Counsel; Simpson, Thacher & Bartlett LLP

Janet M. Nadile is Counsel at Simpson, Thacher & Bartlett LLP.  Her practice focuses on a broad array of commercial law with an emphasis on issues regarding Articles 8 and 9 of the Uniform Commercial Code.  She advises lenders and borrowers on all aspects of drafting and negotiating collateral security documents in a wide variety of secured transactions, including credit facilities, asset based lending, secured bond transactions, project finance and funds finance.  She also advises on all matters involving collateral subject to the UCC and other statutes, frequently for the technology, media, telecommunications, automotive, healthcare and natural resources industries.  Janet created and conducts the Firm-wide CLE seminars on various aspects of secured lending.

Taryn Darling

Board Member, William H. Dwyer Inns of Court

Taryn began her career as a bankruptcy lawyer almost ten years ago.
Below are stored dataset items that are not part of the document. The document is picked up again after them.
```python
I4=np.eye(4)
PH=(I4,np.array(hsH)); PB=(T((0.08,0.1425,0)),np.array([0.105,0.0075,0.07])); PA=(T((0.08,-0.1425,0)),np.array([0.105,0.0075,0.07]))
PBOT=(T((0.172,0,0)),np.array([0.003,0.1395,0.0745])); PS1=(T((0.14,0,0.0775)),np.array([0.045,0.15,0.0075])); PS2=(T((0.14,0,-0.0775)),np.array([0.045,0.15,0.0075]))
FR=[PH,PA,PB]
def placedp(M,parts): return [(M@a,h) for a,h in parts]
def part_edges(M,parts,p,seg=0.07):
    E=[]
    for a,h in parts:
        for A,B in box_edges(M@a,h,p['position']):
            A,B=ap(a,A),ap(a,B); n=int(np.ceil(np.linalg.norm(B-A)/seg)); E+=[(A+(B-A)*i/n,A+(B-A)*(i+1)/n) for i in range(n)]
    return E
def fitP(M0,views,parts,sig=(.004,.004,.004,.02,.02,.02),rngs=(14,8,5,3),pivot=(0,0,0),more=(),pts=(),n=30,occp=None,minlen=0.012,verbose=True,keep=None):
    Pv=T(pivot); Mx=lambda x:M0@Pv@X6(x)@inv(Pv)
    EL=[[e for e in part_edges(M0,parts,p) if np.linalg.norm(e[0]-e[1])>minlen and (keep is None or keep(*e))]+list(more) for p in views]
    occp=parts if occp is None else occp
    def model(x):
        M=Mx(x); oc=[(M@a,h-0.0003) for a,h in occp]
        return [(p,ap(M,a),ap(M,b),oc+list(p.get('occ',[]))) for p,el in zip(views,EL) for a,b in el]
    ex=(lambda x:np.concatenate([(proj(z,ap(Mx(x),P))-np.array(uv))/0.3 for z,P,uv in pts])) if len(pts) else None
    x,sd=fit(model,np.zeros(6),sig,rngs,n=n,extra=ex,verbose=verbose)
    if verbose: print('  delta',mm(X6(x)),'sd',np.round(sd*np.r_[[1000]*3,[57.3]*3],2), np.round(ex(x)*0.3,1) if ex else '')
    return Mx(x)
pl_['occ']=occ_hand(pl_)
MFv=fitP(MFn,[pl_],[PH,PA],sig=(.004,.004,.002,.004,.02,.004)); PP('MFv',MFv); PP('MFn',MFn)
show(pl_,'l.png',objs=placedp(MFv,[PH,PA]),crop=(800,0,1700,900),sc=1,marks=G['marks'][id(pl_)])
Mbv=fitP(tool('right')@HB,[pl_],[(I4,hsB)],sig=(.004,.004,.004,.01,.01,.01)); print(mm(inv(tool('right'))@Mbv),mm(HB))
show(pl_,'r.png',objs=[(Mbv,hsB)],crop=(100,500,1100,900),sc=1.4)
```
Her practice includes reorganization, insolvency, receivership, work-outs, and bankruptcy and all related litigation. Taryn has litigated at the trial level and appellate level on behalf of her clients in a number of adversary proceedings and in consumer protection litigation. Taryn’s clients include individuals, business owners, and closely held corporations and businesses. Her breadth of experience in the area of bankruptcy and insolvency enables her to take a preventive approach when clients come to her at the outset of a problem. Taryn develops creative solutions to mitigate the impact or consequences when it becomes clear that a bankruptcy or receivership is the best course of action.